JDV and architecture firm Steinberg gave it a hip, tech-inspired update with perforated metal wood-toned panels, but retained the original façade’s six-story mosaic portrait of a thousand-year-old coastal redwood that gave the city its name. The cheapest rate for a Monday stay in late September was $749, according to a check of its website. The property also comes with a bar and restaurant called Lure + Till, which the Chronicle’s Paolo Lucchesi called “very cosmopolitan.” Another perk? Travelers can request a mid-century modern refrigerator filled with “full biotic yogurt with blueberry crumble and goji berry” and salads with “Tomatero Farm heirloom tomatoes and 9-grain tabbouleh,” according to an NBC Bay Area story about the amenity. (Price of admission: $95)

On a per-room basis, the price is far above any hotel that has sold in recent years in Silicon Valley, according to a search of trades on Real Capital Analytics. In June, Hilton Worldwide paid about $500,000 per room for the Cypress Hotel in Cupertino, renaming it the Juniper — and that price was far above most suburban hotel trades in recent years. The upscale Hotel Los Gatos has a deal in the works to sell for just over $400,000 per room. In the broader Bay Area, Flynn Properties paid about $743,000 for Napa’s Carneros Inn — a luxury Wine Country resort that comes with 27 acres of land.

“In the Valley, this would be No. 1 in the hit parade,” said Thomas Callahan, senior managing director at PKF Consulting USA, a CBRE company. “Palo Alto is – other than San Francisco – I would argue the best market in the nation. You have great demand generators and wery little new supply.”
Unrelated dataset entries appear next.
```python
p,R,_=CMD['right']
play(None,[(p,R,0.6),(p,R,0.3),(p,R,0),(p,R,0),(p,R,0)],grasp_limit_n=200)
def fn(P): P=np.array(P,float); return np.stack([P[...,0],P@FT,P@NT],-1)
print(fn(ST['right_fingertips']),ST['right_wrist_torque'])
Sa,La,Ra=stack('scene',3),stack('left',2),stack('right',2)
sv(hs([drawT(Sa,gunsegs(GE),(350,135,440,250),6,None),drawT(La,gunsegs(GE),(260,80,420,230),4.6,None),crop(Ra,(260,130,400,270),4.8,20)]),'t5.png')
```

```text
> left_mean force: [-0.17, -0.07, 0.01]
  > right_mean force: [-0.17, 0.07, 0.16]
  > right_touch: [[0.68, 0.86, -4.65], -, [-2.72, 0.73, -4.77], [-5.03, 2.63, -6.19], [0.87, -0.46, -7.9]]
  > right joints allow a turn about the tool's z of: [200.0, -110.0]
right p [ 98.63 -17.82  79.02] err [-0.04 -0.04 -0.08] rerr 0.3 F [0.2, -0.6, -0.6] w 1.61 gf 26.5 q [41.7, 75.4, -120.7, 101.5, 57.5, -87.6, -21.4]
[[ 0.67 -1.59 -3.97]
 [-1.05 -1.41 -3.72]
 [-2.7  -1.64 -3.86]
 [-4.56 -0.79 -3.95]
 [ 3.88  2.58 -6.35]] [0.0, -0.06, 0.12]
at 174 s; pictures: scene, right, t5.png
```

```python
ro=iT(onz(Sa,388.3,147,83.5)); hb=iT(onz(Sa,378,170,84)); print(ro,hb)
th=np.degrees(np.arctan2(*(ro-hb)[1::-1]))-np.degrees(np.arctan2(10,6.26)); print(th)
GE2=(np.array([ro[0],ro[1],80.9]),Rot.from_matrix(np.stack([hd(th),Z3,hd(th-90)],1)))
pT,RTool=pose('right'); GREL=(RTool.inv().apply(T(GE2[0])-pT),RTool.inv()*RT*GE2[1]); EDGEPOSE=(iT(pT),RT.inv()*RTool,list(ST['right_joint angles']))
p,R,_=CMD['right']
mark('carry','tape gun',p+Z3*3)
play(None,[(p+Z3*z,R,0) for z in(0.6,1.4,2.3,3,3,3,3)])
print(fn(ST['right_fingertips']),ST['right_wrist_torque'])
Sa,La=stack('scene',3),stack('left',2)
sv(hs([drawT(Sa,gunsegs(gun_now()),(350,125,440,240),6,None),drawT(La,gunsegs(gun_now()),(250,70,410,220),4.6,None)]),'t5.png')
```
A spokeswoman for Ellison declined to comment. The seller — New York private equity firm Angelo Gordon — didn’t return a call. A representative of Commune Hotels & Resorts, which owns Joie de Vivre and operated the property, confirmed that the hotel had sold. The spokeswoman said JDV will remain on as the operator.

The acquisition raises the possibility that Ellison could acquire additional properties nearby. That’s what he did in Malibu, where the Times said he went on a “decade-long shopping spree.” On Lanai, Ellison followed up on his purchase of the island’s land with the acquisition of the Hotel Lanai.

But public records show that the entity that acquired the Palo Alto property, PA Hotel Holdings LLC, is associated with Paul T. Marinelli, the vice president of Lawrence Investments, Ellison’s investment arm. The address associated with the LLC tracks back to Walnut Creek-based Howson & Simon, an exclusive CPA firm that is associated with Ellison, according to previous reports and SEC filings. Philip Simon, of Howson & Simon, is also on the nonprofit Lawrence Ellison Foundation board. He didn’t return a phone call.

The Malibu Times reported in 2007 that Ellison used Lawrence Investments to purchase property there years ago. A deed filed with the county of Santa Clara that I examined on Monday also lists Lawrence Investments as the return address for tax statements.

My sources said the Epiphany transaction was arranged by Eastdil Secured, which didn’t return a phone call on Friday.